Los mercenarios que habían quedado vivos -unos cien hombres, aunque algunos heridos- y el resto de los soldados acamparon entre las ruinas del que fuera Castillo de Usurpino y anteriormente del Rey Argante. No tardaron en dar con los grandes tesoros que había allí acumulados, y aunque Gudú mandó guardar en cofres la mayor parte, fue largamente generoso con ellos y respetó el botín de los primeros momentos, como debía ser. El Barón Iracundio había muerto, pero no su hermano menor, el noble Jovelio y este joven, tan estúpido como valiente, seguía a todas partes a Gudú con admiración perruna, aunque le doblaba en edad.

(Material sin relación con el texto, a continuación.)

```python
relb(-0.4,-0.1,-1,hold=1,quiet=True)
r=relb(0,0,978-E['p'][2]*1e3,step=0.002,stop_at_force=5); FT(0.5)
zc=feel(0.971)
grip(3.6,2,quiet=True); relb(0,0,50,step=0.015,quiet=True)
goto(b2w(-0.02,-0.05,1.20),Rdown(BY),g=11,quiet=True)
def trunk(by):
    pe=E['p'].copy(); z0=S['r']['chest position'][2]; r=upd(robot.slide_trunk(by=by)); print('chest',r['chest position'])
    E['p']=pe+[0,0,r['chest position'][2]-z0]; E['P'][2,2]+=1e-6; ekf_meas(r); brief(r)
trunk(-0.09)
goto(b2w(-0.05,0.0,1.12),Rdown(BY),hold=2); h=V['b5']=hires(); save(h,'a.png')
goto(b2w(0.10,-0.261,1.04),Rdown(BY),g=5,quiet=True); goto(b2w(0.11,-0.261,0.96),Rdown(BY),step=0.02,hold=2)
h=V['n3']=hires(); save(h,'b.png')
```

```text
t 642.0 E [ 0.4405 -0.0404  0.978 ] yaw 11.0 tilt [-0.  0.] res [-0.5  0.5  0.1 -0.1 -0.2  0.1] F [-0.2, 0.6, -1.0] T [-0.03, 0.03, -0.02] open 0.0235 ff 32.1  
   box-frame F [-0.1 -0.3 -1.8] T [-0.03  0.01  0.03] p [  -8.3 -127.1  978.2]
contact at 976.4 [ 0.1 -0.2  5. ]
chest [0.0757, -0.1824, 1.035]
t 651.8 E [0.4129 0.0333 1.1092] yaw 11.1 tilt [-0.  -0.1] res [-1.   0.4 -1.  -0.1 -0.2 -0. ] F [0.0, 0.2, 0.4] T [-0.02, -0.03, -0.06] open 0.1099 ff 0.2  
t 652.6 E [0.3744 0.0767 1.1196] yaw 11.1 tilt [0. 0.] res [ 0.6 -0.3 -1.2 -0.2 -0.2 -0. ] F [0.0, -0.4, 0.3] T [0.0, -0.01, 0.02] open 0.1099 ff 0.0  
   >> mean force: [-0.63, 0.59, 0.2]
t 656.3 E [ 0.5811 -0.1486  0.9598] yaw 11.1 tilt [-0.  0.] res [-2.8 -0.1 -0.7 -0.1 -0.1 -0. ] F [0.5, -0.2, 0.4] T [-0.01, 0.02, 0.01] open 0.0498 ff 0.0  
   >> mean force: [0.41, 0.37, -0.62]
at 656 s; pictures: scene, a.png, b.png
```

Al cabo de los días, habían reunido los rebaños dispersos, y como Gudú no olvidó acarrear vino, vivaqueaban en la alegría de aquel triunfo, sin sentir pasar las horas. Mucho había aún por escudriñar y hallar, pues no estaban las mejores cosas a flor de tierra, pero los hallazgos menudearon y, al fin, lentamente, por entre ruinas y rocas, fueron apareciendo famélicas criaturas, supervivientes de los habitantes de aquel lugar. Todos fueron hechos prisioneros y, junto a los capturados en la batalla, encerrados en una empalizada circular que mandó construir para el caso. Entonces Yahek le dijo:

—Señor, permitid que os diga algo. He hablado con mis hombres y hemos decidido que, si vos lo tenéis por cosa sensata y a bien, preferiríamos dejar esta vida que llevamos, siempre a sueldo de algún que otro señor, y sin muchas perspectivas. Después de ver la forma como sabéis conducir un ejército, y vuestra generosidad, mucho nos gustaría integrarnos en vuestras filas como soldados, ya que, según vemos, debéis reorganizar el Ejército de Olar. Y aún he de deciros otra cosa: hablando con estos infelices -se refería a los prisioneros-, he podido ver que hay entre ellos, aunque depauperados y heridos, muchos hombres jóvenes que, bien alimentados y algo mejor vestidos, estarían dispuestos a formar parte de vuestros soldados; pues, a lo que he oído, ningún afecto sentían por su anterior Rey, ni por el que acabáis de derrotar. Y tan sólo en la seguridad de poder comer y vivir al amparo de tal Señor como sois vos, se dejarían matar por su Rey.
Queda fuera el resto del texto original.